Subsequently, through two fully connected layers, the mean and variance are outputs, respectively, which are the mean and variance of the Gaussian distribution of the latent variable corresponding to the true sample vector.

It is worth mentioning that the latent variable z is not sampled directly from the N (μ, σ) distribution. This is because it could lead to difficulties in calculating the backpropagation gradient due to the high variance. The specific approach is to set a differentiable transformation z = μ + ε × σ, where the noise variable ε is distributed according to N (0,1). The original direct sampling from N (μ, σ) is changed to sampling from N (0,1), and then, z = μ + ε × σ is calculated to obtain z. In this way, the derivation of z is transformed into the derivation of μ and σ, which solves the backpropagation problem.

3.1.2. Generator

The generator is mainly composed of a stack of multiple deconvolutional layers (also known as transposed convolutional layers). The input vector is the encoder’s output, Z, where the number of channels is usually set to 100. The generator needs to undergo 6 deconvolutional upsamplings with a stride of 2, ultimately producing a 256 × 256 crack image with 3 channels. The last deconvolutional layer of the generator employs the Tanh activation function, and the other layers use the ReLU activation function. The details of each network layer are shown in

Table 2. Generator Network Architecture.

Layer	Type	Filter Size	Stride	Out Channels	Feature Map Size	Activation
1	Deconv	4 × 4	1	512	4 × 4	ReLU
2	Deconv	4 × 4	2	384	8 × 8	ReLU
3	Deconv	4 × 4	2	256	16 × 16	ReLU
4	Deconv	4 × 4	2	192	32 × 32	ReLU
5	Deconv	4 × 4	2	96	64 × 64	ReLU
6	Deconv	4 × 4	2	64	128 × 128	ReLU
7	Swin Transformer Block	—	—	—	128 × 128	—
8	Deconv	4 × 4	2	3	256 × 256	Tanh

.

3.1.3. Discriminator Network Architecture

The discriminator is also composed of multiple convolutional layers stacked together, similar to common image classification networks, as illustrated in

Table 3. Discriminator Network Architecture.
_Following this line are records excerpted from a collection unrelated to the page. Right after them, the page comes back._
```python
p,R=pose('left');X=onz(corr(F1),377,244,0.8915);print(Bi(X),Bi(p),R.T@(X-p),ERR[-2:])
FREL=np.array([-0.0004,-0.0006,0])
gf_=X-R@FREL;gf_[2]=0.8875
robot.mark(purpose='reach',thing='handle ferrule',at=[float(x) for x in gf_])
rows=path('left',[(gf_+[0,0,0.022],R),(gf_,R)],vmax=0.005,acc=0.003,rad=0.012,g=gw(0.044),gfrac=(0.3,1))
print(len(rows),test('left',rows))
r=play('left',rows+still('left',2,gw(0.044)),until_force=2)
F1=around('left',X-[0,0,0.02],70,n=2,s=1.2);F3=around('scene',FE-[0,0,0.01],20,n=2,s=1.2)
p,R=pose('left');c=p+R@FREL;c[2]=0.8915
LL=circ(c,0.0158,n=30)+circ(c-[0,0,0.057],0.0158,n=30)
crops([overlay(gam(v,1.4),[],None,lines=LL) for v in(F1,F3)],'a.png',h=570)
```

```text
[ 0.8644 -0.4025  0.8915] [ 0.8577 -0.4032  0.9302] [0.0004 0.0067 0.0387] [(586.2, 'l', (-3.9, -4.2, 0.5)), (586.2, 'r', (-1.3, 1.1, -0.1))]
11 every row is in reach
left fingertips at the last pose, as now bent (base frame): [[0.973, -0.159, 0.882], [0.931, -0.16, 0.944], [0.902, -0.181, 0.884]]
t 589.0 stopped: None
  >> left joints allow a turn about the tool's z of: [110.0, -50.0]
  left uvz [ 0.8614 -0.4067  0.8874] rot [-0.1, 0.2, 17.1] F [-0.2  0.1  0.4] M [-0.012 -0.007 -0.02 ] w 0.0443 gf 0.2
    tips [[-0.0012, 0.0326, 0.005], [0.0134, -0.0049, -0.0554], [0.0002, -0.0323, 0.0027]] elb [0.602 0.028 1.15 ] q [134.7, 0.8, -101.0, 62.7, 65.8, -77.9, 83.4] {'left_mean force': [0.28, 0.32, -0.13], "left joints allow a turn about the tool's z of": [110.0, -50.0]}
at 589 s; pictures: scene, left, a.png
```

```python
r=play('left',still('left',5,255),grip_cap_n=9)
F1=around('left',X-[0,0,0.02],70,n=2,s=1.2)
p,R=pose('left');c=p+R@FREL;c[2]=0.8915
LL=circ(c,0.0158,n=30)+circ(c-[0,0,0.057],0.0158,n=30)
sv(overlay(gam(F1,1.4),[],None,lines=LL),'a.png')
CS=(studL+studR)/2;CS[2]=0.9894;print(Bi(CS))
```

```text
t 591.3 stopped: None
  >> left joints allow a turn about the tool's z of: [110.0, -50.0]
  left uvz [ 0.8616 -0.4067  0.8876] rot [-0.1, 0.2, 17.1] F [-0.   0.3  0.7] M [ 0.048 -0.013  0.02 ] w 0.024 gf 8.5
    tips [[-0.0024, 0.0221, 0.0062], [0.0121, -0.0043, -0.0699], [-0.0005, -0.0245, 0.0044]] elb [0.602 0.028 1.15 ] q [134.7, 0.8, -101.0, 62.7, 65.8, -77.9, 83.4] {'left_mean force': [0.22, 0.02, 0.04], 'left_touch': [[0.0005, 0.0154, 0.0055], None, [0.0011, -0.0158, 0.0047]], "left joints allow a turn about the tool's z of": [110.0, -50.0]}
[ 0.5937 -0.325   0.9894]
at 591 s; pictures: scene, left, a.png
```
Layer	Type	Filter Size	Stride	Out Channels	Feature Map Size	Activation
1	Conv	4 × 4	2	64	128 × 128	LeakyReLU
2	Conv	4 × 4	2	128	64 × 64	LeakyReLU
3	Conv	4 × 4	2	256	32 × 32	LeakyReLU
4	Conv	4 × 4	2	384	16 × 16	LeakyReLU
5	Conv	4 × 4	2	512	8 × 8	LeakyReLU
6	Conv	4 × 4	2	768	4 × 4	LeakyReLU
7	Conv	4 × 4	1	1	1 × 1	Sigmoid

. The input layer receives the raw image data, with the input dimension typically being (Batch_size, 3, H, W). The middle layers gradually reduce the feature map size from H×W to H/64 × W/64 through six convolution operations, each with a stride of 2. All convolution kernels employed are of size 4 × 4. The Sigmoid activation function is used for the last layer of the discriminator, and leakyReLU is used for other layers. The last convolutional layer converts the output into a 1-channel feature value, which is then passed through the Sigmoid function to produce a probability value of the input data being a real image.

3.2. Loss Function

3.2.1. Loss Function of VAE

As shown in Figure 1, VAE consists of two parts: encoder and decoder. The encoder is responsible for converting data samples x into latent representation z, while the decoder’s function is decoding the latent representation z back to the data space. It can be expressed as

$$z\sim Enc(x)=q(z\left|x\right.),\hspace{1em}\tilde{x}\sim Dec(z)=p(x\left|z\right.)$$

(1)

VAE regularizes the encoder by imposing a prior on the latent distribution p(z). z is usually chosen to follow the N (0, 1) distribution. The VAE loss is minus the sum of the expected log likelihood (the reconstruction error) and a prior regularization term [8]:

$$L_{VAE}=-E_{q(z\left|x\right.)}\left[\log {\displaystyle \frac{p(x\left|z\right.)p(z)}{q(z\left|x\right.)}}\right]=L_{llike}^{pixel}+L_{prior}$$

(2)

where $L_{llike}^{pixel}$ is the pixel reconstruction loss, and $L_{prior}$ is the prior regularization loss, i.e., KL divergence, which can be expressed as

$$L_{llike}^{pixel}=-E_{q(z\left|x\right.)}[\log p(x\left|z\right.)]$$

(3)

$$L_{prior}=D_{KL}(q(z\left|x\right.)‖p(z))$$

(4)

Reconstruction loss is used to measure the difference between the samples generated by the decoder and the real data and is commonly used as the mean square error (MSE). The mean square error evaluates the reconstruction quality by calculating the pixel difference between the reconstructed and real samples. However, the issue is that the mean square error, as a pixel-level difference metric, does not correspond to human visual perception. For example, a small image translation may bring a huge pixel difference (mean square error), while human vision does not notice this change at all. This limitation will be optimized and improved in the loss function of VDCrackGAN.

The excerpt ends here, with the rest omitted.